Each year in the United States, more than 15 million people undergo colonoscopy, and roughly one-quarter are surveillance procedures following removal of colon polyps. Despite how common these follow-up exams are, clinicians have long lacked strong evidence to guide one basic question: how soon is too soon for repeat colonoscopy, particularly for low-risk patients with one or two non-advanced adenomas, the most common abnormal finding.
Over the years, recommendations have varied widely, from no follow-up to repeat exams every three, five, or ten years. In the U.S., a five-year interval became common practice, even as newer guidelines suggested extending surveillance to seven or ten years. Most of these recommendations, however, were based on retrospective data rather than prospective, randomized trials – the kind of evidence needed to truly change clinical practice. That gap is what the FORTE trial aims to address.
Led nationally by Drs. Robert Schoen and Jeffrey Dueker in collaboration with the National Cancer Institute, NCORP (the National Community Oncology Research Program), and NRG Oncology, FORTE (Five- or Ten-Year Colonoscopy for 1–2 Non-Advanced Adenomatous Polyps) is designed to provide definitive guidance. The trial will enroll 9,500 participants who have had one or two non-advanced adenomas removed at an index colonoscopy and randomly assign them to surveillance at five and ten years, or at ten years alone.
“The question is not whether colonoscopies work—they do—but whether patients truly need them as often as we’ve assumed,” says Dr. Dueker. While colonoscopies are generally safe, they are not without risk, cost, or inconvenience. The goal, he explains, is to perform them when they are needed, not sooner.

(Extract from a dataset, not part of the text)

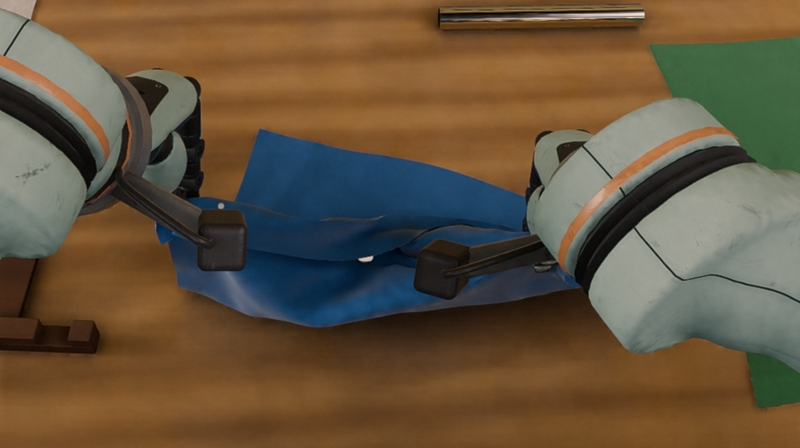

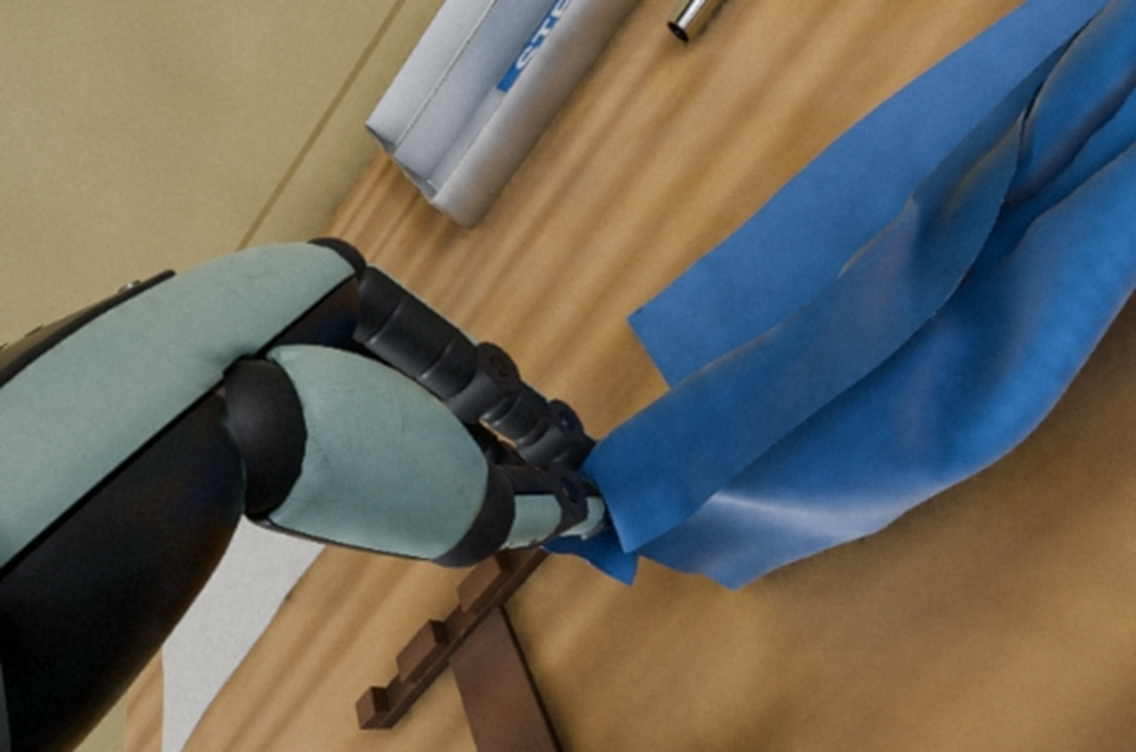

FORTE is built for broad generalizability. Participants ages 45-69 will be followed for 11 years or longer, with enrollment spanning community and VA sites across the country. As of December 2025, more than 3,800 participants have enrolled at 87 geographically diverse locations. Innovations such as tele-consent, mobile blood collection, and remote electronic follow-up reduce barriers to participation and allow patients to enroll without traveling to major medical centers.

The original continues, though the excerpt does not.